Обед был скромным, но довольно-таки изобильным: закуски из черемши и щавеля с вареной картошкой, морковью и мелко порезанной олениной, заправленные постным маслом и сметаной, густой суп из красной рыбы, жареная медвежатина, опять же с картошкой, черничные пироги и чай.
– Откуда здесь картофель и овощи? – удивился Муравьев. – И это чудо – сметана?!
– Свои, Николай Николаевич, – улыбнулся Завойко и посмотрел на зардевшуюся жену. – У нас тут у всех и огороды, и коровы есть. Юлия Егоровна с детьми этим занимается.
И сказал это с такой откровенной любовью к жене, что Муравьев, до того оценивший лишь его деловую хватку, вдруг почувствовал в нем родственную душу и порадовался, что не ошибся в выборе кандидата на пост камчатского губернатора.
– Не верьте ему, Николай Николаевич, – сказала Юлия Егоровна. – Это он сам всем успевает заниматься. А я больше по дому да с детьми.

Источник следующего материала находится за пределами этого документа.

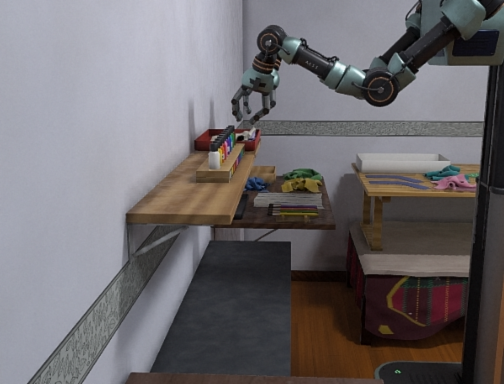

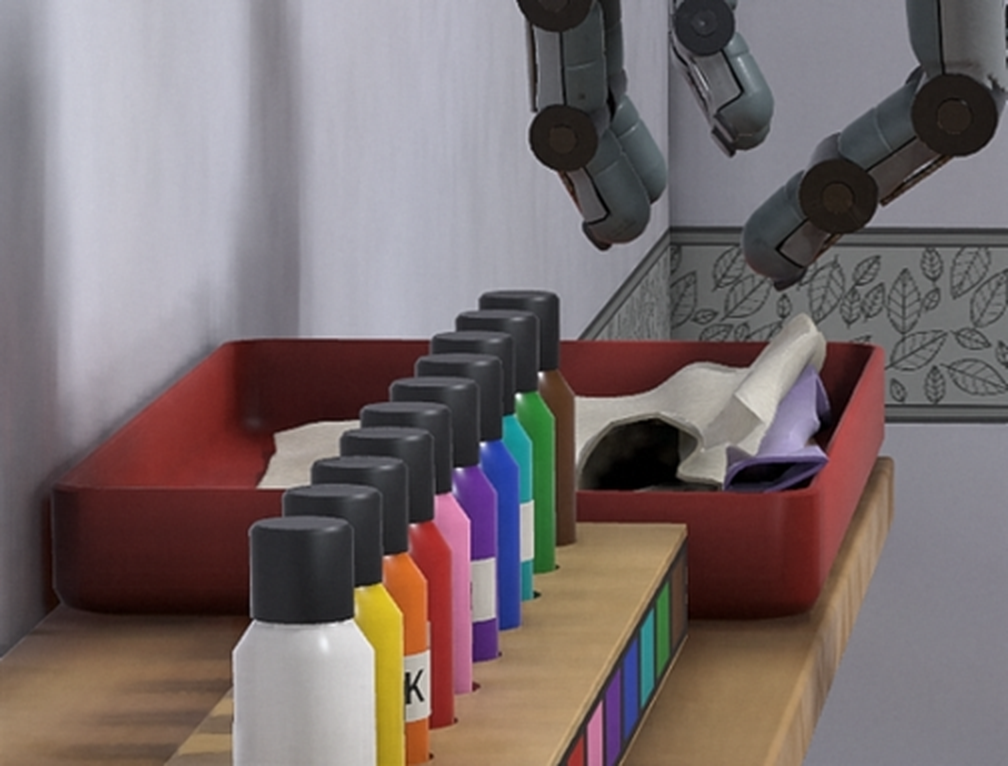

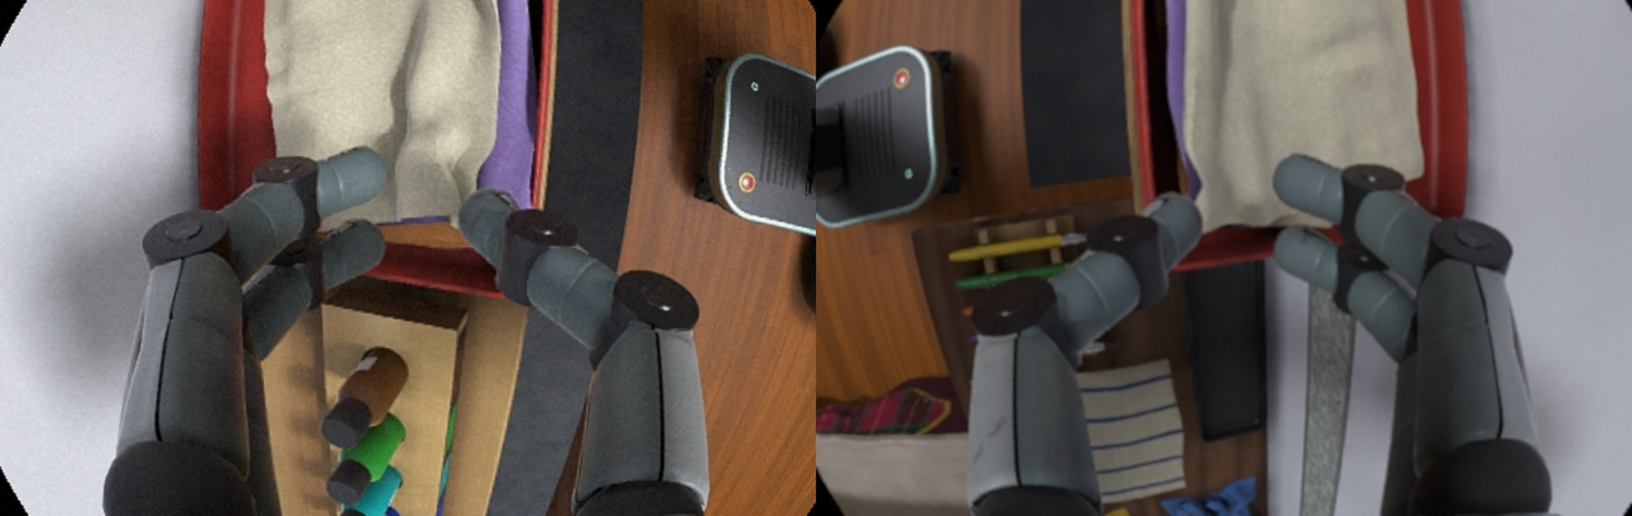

«С детьми», – завистливо вздохнул про себя генерал и только теперь внимательнее пригляделся к хозяйке дома. Урожденная баронесса фон Врангель, дочь доктора права, вышла замуж за тридцатилетнего моряка и отправилась с ним на Охотское море. Ну ладно была бы старой девой, ну ладно пошла бы за богатого или получившего большой чин – так нет же, сама – юная красавица, а муж – семь лет в лейтенантах и только через четыре года жизни в Охотске станет капитан-лейтенантом. Кто для нее был примером? Жены декабристов? А может быть – и это скорее всего – родная тетушка Елизавета, поехавшая в двадцать лет аж в Русскую Америку со своим мужем Фердинандом Петровичем Врангелем, главным правителем этой самой Америки? А сколько других, безвестных женщин безропотно разделяют судьбу мужей, офицеров и чиновников, выполняющих свой долг перед Отечеством в диких, неизведанных землях! И судьба эта бывает много жесточе судеб декабристок.
Странно, подумал Муравьев, что владыко Иннокентий назвал лишь Марию Прончищеву женщиной, последовавшей за мужем в его подвижничестве. Ведь рядом с ним пятнадцать лет была на Уналашке его собственная супруга с детьми, делила тяготы апостольской жизни, все его радости и печали. Или он считает это повседневное самопожертвование самым обычным, не стоящим особого внимания явлением? Если так, то согласиться с ним невозможно!
А еще Николай Николаевич увидел в доме Завойко на специальной полочке награды Василия Степановича – четыре ордена и серебряную медаль, узнал, что первый орден – Святой Анны 3-й степени с бантом – он получил в пятнадцать лет за участие в Наваринской битве, где, будучи мичманом, командовал четырьмя корабельными орудиями. Узнал и с запоздалым стыдом вспомнил свое самоуверенное заявление в беседе с тем же Иннокентием о том, что только он, Муравьев, да еще Вагранов – люди военные и разумеют, где надо ставить батареи, а все другие пороха не нюхали.
Это тебе щелчок по носу, генерал, усмехнулся он про себя, не занимайся бахвальством.
– Вы, наверное, уже написали об этом в Петербург? – неожиданно угрюмо спросил Невельской, и Муравьев очнулся от воспоминаний.
– О чем, Геннадий Иванович?
– Да об этом треклятом Аяне!
– Написал, – медленно, словно нащупывая причину странного скачка настроения собеседника, сказал он. – Миша Корсаков увез две докладные записки. – Генерал разлил коньяк и сделал из своей рюмочки маленький глоток, жестом пригласив Невельского присоединиться, но тот не поддержал его. – Вас что-то встревожило?
– Вы меня простите, Николай Николаевич, но моряки – народ прямой, и я лавировать, перекладывать галсы не буду…
– Так-так, интересно, – протянул Муравьев. – Вы не согласны со мной?